= Related services under IDEA =

Related services is defined by the United States Individuals with Disabilities Education Act ("IDEA") 1997 as,
"transportation and such developmental, corrective, and other supportive services as are required to assist a child with a disability to benefit from special education..."[section 300.24(a)].

Students who need special education and specially designed instruction are eligible for related serves under IDEA. During the evaluation process the student is evaluated to first find out if the student has a disability, and secondly to determine what types of related services the student requires. Within IDEA it can be in many forms.

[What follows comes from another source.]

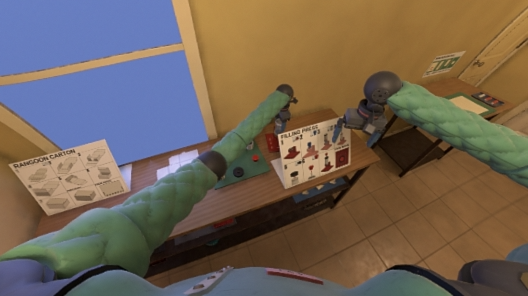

The related services include: audiology, counseling services, early identification, family training-counseling and home visits, health services, medical services, nursing services, nutrition services, occupational therapy, orientation and mobility services, parent counseling and training, physical therapy, psychological services, recreation and therapeutic recreation, rehabilitative counseling services, interpretation services, school health services, service coordination services, social work services in schools, speech pathology and speech-language pathology, transportation and related costs, and assistive technology and services. Related services were mandated in the IDEA 1997, and more than 6.1 million children with disabilities received related services in 1998-1999 (Nichcy).

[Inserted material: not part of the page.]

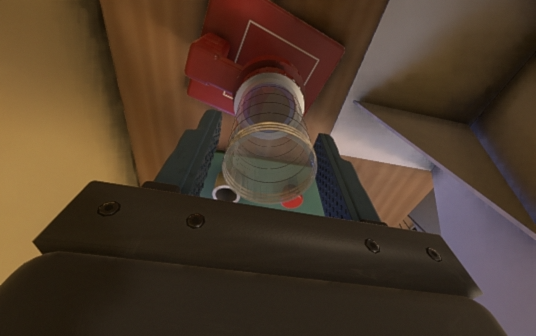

Children with exceptionalities depend on related services in their individualized education programs. The related services according to IDEA, "...assist a child with a disability to benefit from special education" [section 300.24(a)]. Related services also help children with exceptionalities to reach their IEP goals and objectives. In fact, in the IEP the related services section is located directly after the goals and objectives section. The IEP requires the document constructor to list the service provided, the location that the service will be provided in, the frequency that the service will be provided, the projected beginning date of the service, and the anticipated duration of the service. In order to make sure that this section of the IEP is written correctly is it essential that the service provider of the particular service either attend the IEP meeting, or send a written document describing the details of the service that will be provided.